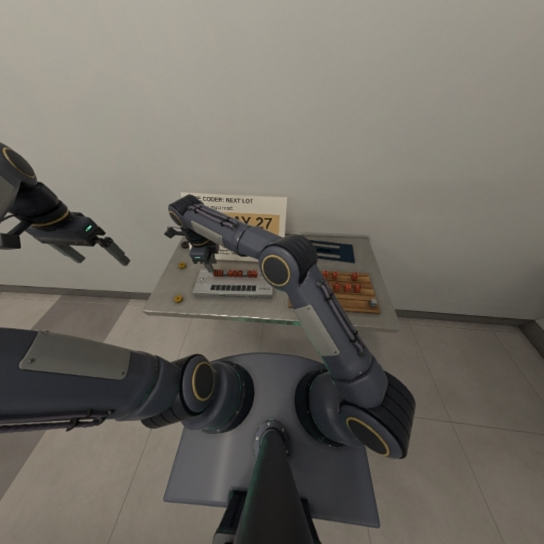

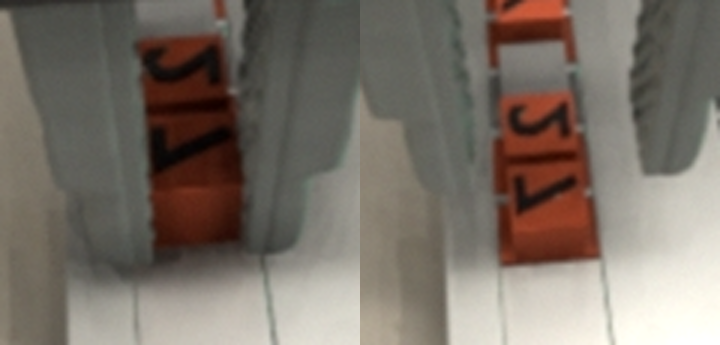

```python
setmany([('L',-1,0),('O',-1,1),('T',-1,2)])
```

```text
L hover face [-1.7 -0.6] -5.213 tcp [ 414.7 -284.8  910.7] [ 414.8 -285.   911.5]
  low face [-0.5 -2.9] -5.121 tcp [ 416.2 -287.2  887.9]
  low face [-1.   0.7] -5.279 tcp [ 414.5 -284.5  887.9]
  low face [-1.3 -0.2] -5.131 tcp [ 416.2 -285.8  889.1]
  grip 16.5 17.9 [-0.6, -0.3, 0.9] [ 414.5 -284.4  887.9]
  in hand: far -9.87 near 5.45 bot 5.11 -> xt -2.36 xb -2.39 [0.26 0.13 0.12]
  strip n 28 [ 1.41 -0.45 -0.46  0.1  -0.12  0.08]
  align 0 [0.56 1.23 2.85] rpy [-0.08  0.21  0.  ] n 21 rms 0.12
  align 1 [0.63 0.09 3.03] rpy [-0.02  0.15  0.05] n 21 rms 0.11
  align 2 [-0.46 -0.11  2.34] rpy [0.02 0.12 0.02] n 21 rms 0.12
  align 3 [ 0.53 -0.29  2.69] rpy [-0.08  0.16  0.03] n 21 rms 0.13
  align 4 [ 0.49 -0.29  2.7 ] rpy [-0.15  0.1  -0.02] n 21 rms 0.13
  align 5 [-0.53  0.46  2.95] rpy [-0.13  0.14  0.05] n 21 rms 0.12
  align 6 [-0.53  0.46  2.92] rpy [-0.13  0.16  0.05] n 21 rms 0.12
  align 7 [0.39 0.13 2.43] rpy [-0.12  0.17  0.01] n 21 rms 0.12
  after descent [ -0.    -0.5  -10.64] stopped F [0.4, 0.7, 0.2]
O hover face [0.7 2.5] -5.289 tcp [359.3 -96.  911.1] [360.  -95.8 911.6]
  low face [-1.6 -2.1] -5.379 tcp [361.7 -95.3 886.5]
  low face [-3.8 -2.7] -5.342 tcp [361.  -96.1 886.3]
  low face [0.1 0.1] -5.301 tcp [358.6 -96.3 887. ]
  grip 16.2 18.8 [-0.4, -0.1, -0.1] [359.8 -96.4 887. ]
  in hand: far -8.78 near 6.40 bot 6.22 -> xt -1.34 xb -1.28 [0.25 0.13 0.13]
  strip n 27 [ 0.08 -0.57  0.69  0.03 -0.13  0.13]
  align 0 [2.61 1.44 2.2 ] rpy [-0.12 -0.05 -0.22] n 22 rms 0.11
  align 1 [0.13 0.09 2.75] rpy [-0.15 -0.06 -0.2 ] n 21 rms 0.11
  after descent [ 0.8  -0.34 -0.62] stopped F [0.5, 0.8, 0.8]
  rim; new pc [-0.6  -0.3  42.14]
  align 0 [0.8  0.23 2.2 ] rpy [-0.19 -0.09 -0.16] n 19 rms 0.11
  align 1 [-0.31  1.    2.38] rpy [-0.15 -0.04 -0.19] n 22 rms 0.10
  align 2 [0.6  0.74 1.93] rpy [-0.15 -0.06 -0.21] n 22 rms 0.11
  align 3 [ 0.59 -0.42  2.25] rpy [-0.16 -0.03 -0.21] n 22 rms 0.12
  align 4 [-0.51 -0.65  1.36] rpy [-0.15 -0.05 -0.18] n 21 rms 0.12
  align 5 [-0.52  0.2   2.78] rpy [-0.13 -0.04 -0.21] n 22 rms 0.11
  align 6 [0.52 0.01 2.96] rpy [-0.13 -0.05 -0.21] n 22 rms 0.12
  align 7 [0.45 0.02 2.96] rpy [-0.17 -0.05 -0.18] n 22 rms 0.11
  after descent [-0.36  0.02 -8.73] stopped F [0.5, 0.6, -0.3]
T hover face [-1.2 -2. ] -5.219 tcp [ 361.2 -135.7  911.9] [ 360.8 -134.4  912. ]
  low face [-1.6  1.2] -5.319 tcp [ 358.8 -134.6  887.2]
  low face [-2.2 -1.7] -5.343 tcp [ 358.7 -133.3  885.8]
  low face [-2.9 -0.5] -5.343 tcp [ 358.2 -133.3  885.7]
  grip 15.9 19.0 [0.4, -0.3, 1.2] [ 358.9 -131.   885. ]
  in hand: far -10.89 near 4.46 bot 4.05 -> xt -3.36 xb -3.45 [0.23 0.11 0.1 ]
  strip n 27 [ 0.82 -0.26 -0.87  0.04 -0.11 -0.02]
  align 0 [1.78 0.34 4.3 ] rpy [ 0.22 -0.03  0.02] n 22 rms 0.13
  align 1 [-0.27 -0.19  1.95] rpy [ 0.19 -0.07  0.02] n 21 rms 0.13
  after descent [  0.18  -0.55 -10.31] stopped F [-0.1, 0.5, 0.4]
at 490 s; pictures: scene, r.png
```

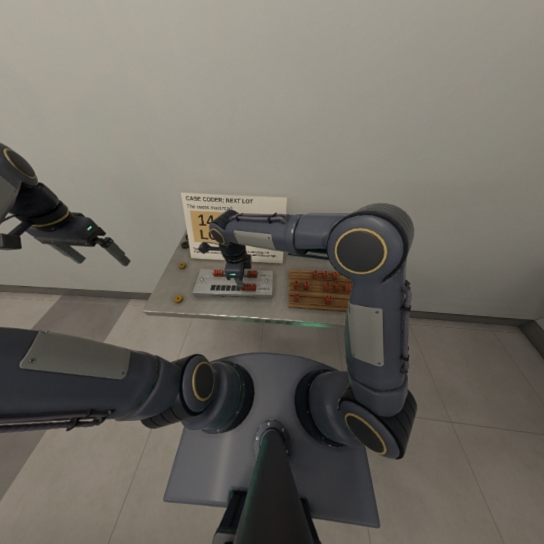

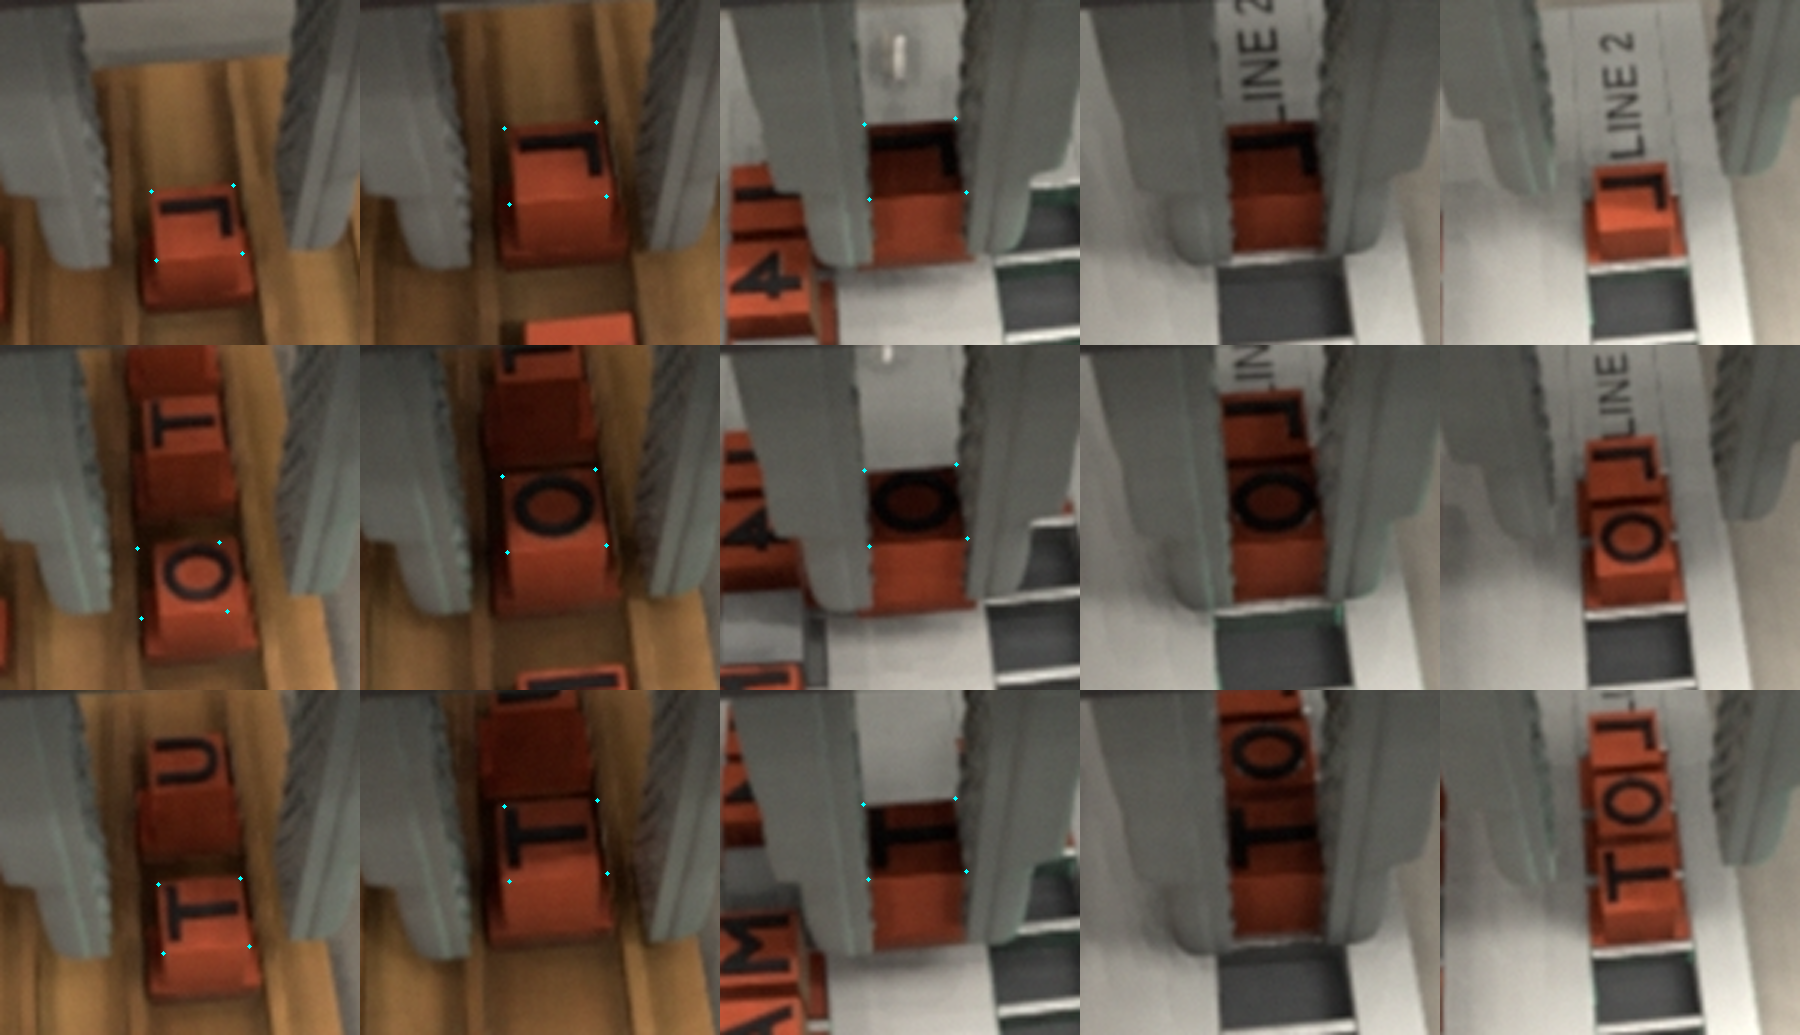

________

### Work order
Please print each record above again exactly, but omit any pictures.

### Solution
```python
setmany([('L',-1,0),('O',-1,1),('T',-1,2)])
```

```text
L hover face [-1.7 -0.6] -5.213 tcp [ 414.7 -284.8  910.7] [ 414.8 -285.   911.5]
  low face [-0.5 -2.9] -5.121 tcp [ 416.2 -287.2  887.9]
  low face [-1.   0.7] -5.279 tcp [ 414.5 -284.5  887.9]
  low face [-1.3 -0.2] -5.131 tcp [ 416.2 -285.8  889.1]
  grip 16.5 17.9 [-0.6, -0.3, 0.9] [ 414.5 -284.4  887.9]
  in hand: far -9.87 near 5.45 bot 5.11 -> xt -2.36 xb -2.39 [0.26 0.13 0.12]
  strip n 28 [ 1.41 -0.45 -0.46  0.1  -0.12  0.08]
  align 0 [0.56 1.23 2.85] rpy [-0.08  0.21  0.  ] n 21 rms 0.12
  align 1 [0.63 0.09 3.03] rpy [-0.02  0.15  0.05] n 21 rms 0.11
  align 2 [-0.46 -0.11  2.34] rpy [0.02 0.12 0.02] n 21 rms 0.12
  align 3 [ 0.53 -0.29  2.69] rpy [-0.08  0.16  0.03] n 21 rms 0.13
  align 4 [ 0.49 -0.29  2.7 ] rpy [-0.15  0.1  -0.02] n 21 rms 0.13
  align 5 [-0.53  0.46  2.95] rpy [-0.13  0.14  0.05] n 21 rms 0.12
  align 6 [-0.53  0.46  2.92] rpy [-0.13  0.16  0.05] n 21 rms 0.12
  align 7 [0.39 0.13 2.43] rpy [-0.12  0.17  0.01] n 21 rms 0.12
  after descent [ -0.    -0.5  -10.64] stopped F [0.4, 0.7, 0.2]
O hover face [0.7 2.5] -5.289 tcp [359.3 -96.  911.1] [360.  -95.8 911.6]
  low face [-1.6 -2.1] -5.379 tcp [361.7 -95.3 886.5]
  low face [-3.8 -2.7] -5.342 tcp [361.  -96.1 886.3]
  low face [0.1 0.1] -5.301 tcp [358.6 -96.3 887. ]
  grip 16.2 18.8 [-0.4, -0.1, -0.1] [359.8 -96.4 887. ]
  in hand: far -8.78 near 6.40 bot 6.22 -> xt -1.34 xb -1.28 [0.25 0.13 0.13]
  strip n 27 [ 0.08 -0.57  0.69  0.03 -0.13  0.13]
  align 0 [2.61 1.44 2.2 ] rpy [-0.12 -0.05 -0.22] n 22 rms 0.11
  align 1 [0.13 0.09 2.75] rpy [-0.15 -0.06 -0.2 ] n 21 rms 0.11
  after descent [ 0.8  -0.34 -0.62] stopped F [0.5, 0.8, 0.8]
  rim; new pc [-0.6  -0.3  42.14]
  align 0 [0.8  0.23 2.2 ] rpy [-0.19 -0.09 -0.16] n 19 rms 0.11
  align 1 [-0.31  1.    2.38] rpy [-0.15 -0.04 -0.19] n 22 rms 0.10
  align 2 [0.6  0.74 1.93] rpy [-0.15 -0.06 -0.21] n 22 rms 0.11
  align 3 [ 0.59 -0.42  2.25] rpy [-0.16 -0.03 -0.21] n 22 rms 0.12
  align 4 [-0.51 -0.65  1.36] rpy [-0.15 -0.05 -0.18] n 21 rms 0.12
  align 5 [-0.52  0.2   2.78] rpy [-0.13 -0.04 -0.21] n 22 rms 0.11
  align 6 [0.52 0.01 2.96] rpy [-0.13 -0.05 -0.21] n 22 rms 0.12
  align 7 [0.45 0.02 2.96] rpy [-0.17 -0.05 -0.18] n 22 rms 0.11
  after descent [-0.36  0.02 -8.73] stopped F [0.5, 0.6, -0.3]
T hover face [-1.2 -2. ] -5.219 tcp [ 361.2 -135.7  911.9] [ 360.8 -134.4  912. ]
  low face [-1.6  1.2] -5.319 tcp [ 358.8 -134.6  887.2]
  low face [-2.2 -1.7] -5.343 tcp [ 358.7 -133.3  885.8]
  low face [-2.9 -0.5] -5.343 tcp [ 358.2 -133.3  885.7]
  grip 15.9 19.0 [0.4, -0.3, 1.2] [ 358.9 -131.   885. ]
  in hand: far -10.89 near 4.46 bot 4.05 -> xt -3.36 xb -3.45 [0.23 0.11 0.1 ]
  strip n 27 [ 0.82 -0.26 -0.87  0.04 -0.11 -0.02]
  align 0 [1.78 0.34 4.3 ] rpy [ 0.22 -0.03  0.02] n 22 rms 0.13
  align 1 [-0.27 -0.19  1.95] rpy [ 0.19 -0.07  0.02] n 21 rms 0.13
  after descent [  0.18  -0.55 -10.31] stopped F [-0.1, 0.5, 0.4]
at 490 s; pictures: scene, r.png
```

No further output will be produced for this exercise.